Figure 2. An arbitrary discrete function can be thought of as decomposed using the Kronecker delta function.

We can write this as a formula:

\[x[n]=\cdots + x[-2]\delta[n+2]+x[-1]\delta[n+1]+x[0]\delta[n]+x[1]\delta[n-1]+x[2]\delta[n-2]+\cdots\]

Alternatively, we can write it as:

\[x[n]=\cdots + x[n+2]\delta[-2]+x[n+1]\delta[-1]+x[n]\delta[0]+x[n-1]\delta[1]+x[n-2]\delta[2]+\cdots\]

Equation (15) can be written as:

\[x[n] = \sum_{k=-\infty}^{\infty}x[n-k]\delta[k]\]

If we consider the equation above only for $0\leq k \leq N-1$, it can be written as follows:

\[x[n] = \sum_{k=0}^{N-1}x[n-k]\delta[k]\]

Rewriting equation (16) for $0\leq n \leq N-1$, we have:

\[x[0] = x[0]\cdot 1 + x[0-1]\cdot 0 + \cdots + x[0-(N-1)]\cdot 0\] \[x[1] = x[1]\cdot 1 + x[1-1]\cdot 0 + \cdots + x[1-(N-1)]\cdot 0\] \[\vdots \notag\] \[x[N-1] = x[N-1]\cdot 1 + x[(N-1)-1]\cdot 0 + \cdots + x[(N-1)-(N-1)]\cdot 0\]

Furthermore, if we combine equations (18) to (20) into a matrix form, we can write it as follows:

\[\begin{bmatrix}x[0]\\x[1]\\ \vdots \\ x[N-1]\end{bmatrix} = \begin{bmatrix} x[0] & x[N-1] & \cdots & x[1-(N-1)] & x[0-(N-1)] \\ x[1] & x[0] &\cdots & x[2-(N-1)] & x[1-(N-1)] \\ x[2] & \ddots &\ddots & \vdots & \vdots \\ \vdots & \ddots & \ddots & x[0] & x[N-1] \\ x[N-1] & \cdots & x[2] & x[1] & x[0] \end{bmatrix} \begin{bmatrix}1\\0\\ \vdots \\ 0\end{bmatrix}\]
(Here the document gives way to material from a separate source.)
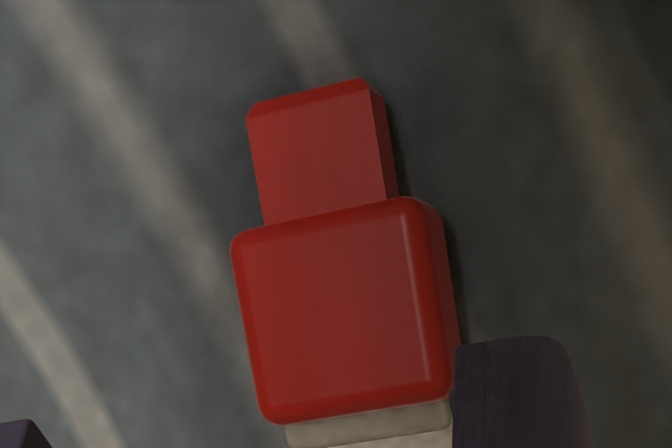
When considering this equation, if we assume that $x[n]$ is a periodic function with period $N$, then it can be viewed as a decomposition of the vector represented by a circulant matrix, as seen in equation (11).

In conclusion, using a circulant matrix to represent a vector is similar to decomposing a signal using convolution in signal processing theory.